Belbo réagit : « Bon Dieu !

– Non seulement, ajoutai-je, mais le Conservatoire fut pensé comme hommage à Bacon. Le 25 brumaire de l'an III, la Convention autorise son Comité d'Instruction publique à faire imprimer l'œuvre complète de Bacon. Et, le 18 vendémiaire de la même année, la même Convention vote une loi pour faire construire une maison des arts et des métiers qui aurait dû reproduire l'idée de la Maison de Salomon dont parle Bacon dans la Nouvelle Atlantide, comme le lieu où l'on aurait amassé toutes les inventions techniques de l'humanité.

– Et alors ? demanda Diotallevi.

– C'est qu'au Conservatoire il y a le Pendule », dit Belbo. Et, d'après la réaction de Diotallevi, je compris que Belbo l'avait mis dans la confidence de ses réflexions sur le pendule de Foucault.

« Allons-y doucement, dis-je. Le pendule est inventé et installé au siècle dernier. Pour le moment laissons-le de côté.

– Laissons-le de côté ? dit Belbo.

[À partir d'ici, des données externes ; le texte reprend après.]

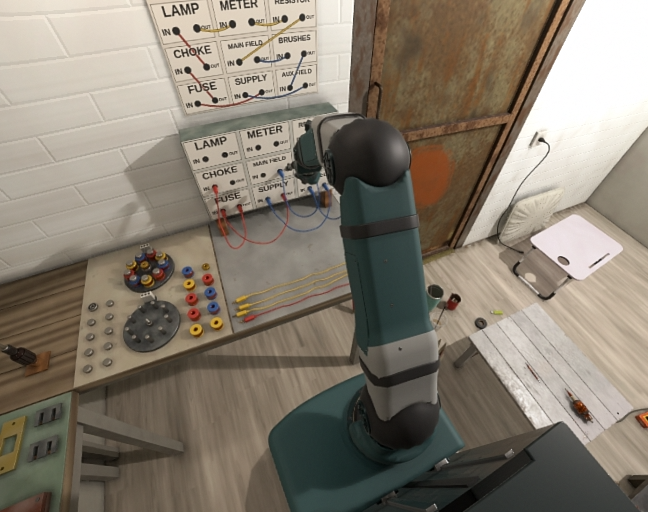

Mais vous n'avez jamais donné un coup d'oeil à la Monade Hiéroglyphique de John Dee, le talisman qui devrait concentrer toute la sapience de l'univers ? Ne dirait-on pas un pendule ?

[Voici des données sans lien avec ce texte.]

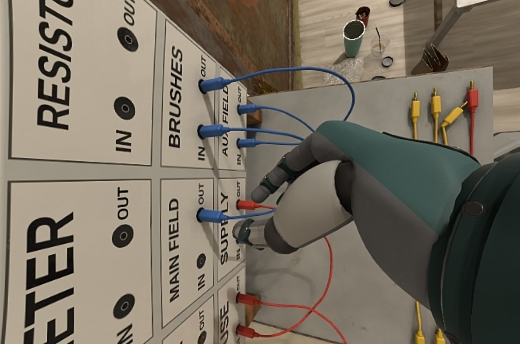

– D'accord, dis-je, admettons que nous pouvons établir un rapport entre les deux faits. Mais comment passe-t-on de Saint-Albans au Pendule ? »

Je le sus en l'espace de quelques jours.

« Donc, le prieur de Saint-Albans est abbé de Saint-Martin-des-Champs, qui devient ensuite un centre philo-templier. Bacon, à travers son fief, établit un contact initiatique avec les druides fidèles de saint Albans. A présent, écoutez : tandis que Bacon commence sa carrière en Angleterre, en France Guillaume Postel finit la sienne. »

(Je saisis une imperceptible contraction sur le visage de Belbo, je me souvins du dialogue à l'exposition de Riccardo, Postel lui évoquait idéalement le ravisseur de Lorenza. Mais ce fut l'histoire d'un instant.)